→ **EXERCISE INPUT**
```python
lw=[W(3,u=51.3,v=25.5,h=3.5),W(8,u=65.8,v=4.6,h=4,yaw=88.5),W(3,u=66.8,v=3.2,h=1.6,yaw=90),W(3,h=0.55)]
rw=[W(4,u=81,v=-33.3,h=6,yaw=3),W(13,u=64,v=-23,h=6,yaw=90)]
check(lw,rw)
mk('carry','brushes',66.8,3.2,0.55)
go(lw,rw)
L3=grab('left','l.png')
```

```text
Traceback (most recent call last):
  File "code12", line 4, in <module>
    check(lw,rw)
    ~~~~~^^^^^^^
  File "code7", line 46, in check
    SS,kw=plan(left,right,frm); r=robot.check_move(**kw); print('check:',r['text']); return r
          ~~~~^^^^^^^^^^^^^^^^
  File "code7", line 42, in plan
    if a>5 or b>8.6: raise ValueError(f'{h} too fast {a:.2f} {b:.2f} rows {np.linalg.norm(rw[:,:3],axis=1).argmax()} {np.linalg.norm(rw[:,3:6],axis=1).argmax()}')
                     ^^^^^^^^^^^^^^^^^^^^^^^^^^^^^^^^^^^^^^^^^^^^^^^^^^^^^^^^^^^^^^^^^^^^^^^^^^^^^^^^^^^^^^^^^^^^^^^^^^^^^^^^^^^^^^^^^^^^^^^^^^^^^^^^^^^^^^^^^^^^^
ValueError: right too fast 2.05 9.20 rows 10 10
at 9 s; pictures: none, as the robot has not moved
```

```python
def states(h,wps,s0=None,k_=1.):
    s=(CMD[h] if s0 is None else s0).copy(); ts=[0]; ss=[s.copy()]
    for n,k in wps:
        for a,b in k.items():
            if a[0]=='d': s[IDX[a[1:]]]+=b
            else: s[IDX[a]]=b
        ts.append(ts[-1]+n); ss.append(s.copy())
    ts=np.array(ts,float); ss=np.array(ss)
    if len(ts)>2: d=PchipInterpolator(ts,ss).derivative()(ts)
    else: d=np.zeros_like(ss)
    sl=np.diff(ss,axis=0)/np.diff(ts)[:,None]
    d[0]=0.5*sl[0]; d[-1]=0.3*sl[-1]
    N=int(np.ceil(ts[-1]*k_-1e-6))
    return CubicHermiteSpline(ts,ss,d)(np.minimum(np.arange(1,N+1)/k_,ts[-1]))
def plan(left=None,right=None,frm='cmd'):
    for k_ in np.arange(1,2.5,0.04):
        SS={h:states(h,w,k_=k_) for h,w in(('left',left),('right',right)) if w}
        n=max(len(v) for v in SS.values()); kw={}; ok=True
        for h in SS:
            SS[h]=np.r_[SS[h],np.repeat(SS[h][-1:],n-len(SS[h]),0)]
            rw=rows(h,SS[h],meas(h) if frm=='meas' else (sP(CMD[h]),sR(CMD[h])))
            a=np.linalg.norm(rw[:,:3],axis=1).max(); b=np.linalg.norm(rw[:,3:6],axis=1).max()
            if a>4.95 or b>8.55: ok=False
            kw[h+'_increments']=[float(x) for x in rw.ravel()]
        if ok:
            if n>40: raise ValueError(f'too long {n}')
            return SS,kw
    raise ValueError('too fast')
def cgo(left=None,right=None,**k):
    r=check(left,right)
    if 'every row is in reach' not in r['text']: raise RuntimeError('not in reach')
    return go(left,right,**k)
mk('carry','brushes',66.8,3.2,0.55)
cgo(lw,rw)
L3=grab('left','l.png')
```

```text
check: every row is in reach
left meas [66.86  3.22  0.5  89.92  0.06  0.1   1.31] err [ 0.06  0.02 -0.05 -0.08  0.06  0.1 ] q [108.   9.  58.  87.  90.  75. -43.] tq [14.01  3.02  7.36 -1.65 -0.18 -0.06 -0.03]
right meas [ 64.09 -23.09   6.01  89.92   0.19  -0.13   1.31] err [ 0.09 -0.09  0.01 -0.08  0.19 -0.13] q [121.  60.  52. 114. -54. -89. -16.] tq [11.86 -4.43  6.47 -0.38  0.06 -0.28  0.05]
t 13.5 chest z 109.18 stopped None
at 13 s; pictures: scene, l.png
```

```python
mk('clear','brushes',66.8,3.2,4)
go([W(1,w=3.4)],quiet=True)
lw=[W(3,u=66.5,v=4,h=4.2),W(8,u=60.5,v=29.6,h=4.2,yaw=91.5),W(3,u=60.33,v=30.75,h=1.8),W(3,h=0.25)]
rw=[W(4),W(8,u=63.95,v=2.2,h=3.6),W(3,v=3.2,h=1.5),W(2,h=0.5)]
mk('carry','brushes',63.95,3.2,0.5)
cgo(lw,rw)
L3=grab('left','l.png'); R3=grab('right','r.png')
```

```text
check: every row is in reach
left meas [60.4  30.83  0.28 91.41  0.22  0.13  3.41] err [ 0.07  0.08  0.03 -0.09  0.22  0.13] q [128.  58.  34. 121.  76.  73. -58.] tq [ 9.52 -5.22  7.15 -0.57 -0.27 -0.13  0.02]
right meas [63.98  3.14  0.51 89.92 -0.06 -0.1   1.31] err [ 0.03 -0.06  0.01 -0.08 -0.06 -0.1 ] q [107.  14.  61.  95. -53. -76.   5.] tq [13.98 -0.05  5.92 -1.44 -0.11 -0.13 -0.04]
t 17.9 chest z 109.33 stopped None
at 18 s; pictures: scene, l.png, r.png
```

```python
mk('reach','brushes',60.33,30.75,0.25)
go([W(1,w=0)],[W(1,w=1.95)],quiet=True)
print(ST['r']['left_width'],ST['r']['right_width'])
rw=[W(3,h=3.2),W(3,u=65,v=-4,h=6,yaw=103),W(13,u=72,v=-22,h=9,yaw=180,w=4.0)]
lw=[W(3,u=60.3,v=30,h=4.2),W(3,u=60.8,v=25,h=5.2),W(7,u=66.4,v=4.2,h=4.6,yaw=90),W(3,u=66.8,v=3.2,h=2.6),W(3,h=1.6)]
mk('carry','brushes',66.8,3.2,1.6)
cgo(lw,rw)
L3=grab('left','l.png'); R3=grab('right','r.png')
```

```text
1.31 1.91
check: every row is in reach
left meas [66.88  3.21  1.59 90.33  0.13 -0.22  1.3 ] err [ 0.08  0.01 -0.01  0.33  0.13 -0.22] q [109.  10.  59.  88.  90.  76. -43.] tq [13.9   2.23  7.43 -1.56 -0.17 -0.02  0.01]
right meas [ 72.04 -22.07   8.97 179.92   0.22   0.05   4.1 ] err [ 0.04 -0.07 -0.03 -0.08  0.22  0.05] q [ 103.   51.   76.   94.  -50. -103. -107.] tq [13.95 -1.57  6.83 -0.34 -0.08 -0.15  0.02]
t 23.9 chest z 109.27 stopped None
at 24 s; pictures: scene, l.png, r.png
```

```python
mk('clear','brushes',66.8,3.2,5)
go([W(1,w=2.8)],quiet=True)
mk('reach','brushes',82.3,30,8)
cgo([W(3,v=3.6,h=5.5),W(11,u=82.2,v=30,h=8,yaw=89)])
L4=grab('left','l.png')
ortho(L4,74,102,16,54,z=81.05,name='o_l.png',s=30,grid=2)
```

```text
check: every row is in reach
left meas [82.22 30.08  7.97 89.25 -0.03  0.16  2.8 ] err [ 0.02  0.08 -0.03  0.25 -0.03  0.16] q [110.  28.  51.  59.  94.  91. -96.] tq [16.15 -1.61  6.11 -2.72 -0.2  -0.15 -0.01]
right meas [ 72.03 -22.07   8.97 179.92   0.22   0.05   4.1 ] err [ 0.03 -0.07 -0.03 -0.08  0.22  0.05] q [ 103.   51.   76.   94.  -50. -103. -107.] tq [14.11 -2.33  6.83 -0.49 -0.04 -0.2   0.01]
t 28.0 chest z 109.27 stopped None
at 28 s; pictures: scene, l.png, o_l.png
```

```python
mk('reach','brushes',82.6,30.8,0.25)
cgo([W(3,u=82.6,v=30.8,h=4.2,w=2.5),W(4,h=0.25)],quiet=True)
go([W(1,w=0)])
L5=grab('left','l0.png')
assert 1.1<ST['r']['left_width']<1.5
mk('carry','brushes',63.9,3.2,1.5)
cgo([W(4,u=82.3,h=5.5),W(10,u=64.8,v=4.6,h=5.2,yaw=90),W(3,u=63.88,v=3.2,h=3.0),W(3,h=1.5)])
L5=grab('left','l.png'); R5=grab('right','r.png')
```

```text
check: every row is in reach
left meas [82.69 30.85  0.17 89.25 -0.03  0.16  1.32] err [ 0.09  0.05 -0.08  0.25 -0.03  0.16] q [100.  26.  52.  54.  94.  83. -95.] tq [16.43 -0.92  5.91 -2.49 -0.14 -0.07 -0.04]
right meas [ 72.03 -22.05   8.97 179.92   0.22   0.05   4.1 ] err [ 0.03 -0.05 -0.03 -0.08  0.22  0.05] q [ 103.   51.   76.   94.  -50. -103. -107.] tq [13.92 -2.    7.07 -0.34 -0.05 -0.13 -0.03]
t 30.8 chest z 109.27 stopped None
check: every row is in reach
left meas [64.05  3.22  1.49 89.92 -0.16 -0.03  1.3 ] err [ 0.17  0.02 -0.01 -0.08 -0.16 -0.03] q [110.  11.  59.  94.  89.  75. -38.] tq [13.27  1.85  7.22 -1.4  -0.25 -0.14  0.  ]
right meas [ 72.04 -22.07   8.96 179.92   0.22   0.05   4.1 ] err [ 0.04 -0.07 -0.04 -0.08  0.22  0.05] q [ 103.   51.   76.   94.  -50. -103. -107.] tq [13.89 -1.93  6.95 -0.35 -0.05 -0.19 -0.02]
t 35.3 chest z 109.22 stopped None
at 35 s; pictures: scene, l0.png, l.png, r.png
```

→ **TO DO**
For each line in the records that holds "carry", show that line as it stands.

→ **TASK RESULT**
mk('carry','brushes',66.8,3.2,0.55)
mk('carry','brushes',66.8,3.2,0.55)
mk('carry','brushes',63.95,3.2,0.5)
mk('carry','brushes',66.8,3.2,1.6)
mk('carry','brushes',63.9,3.2,1.5)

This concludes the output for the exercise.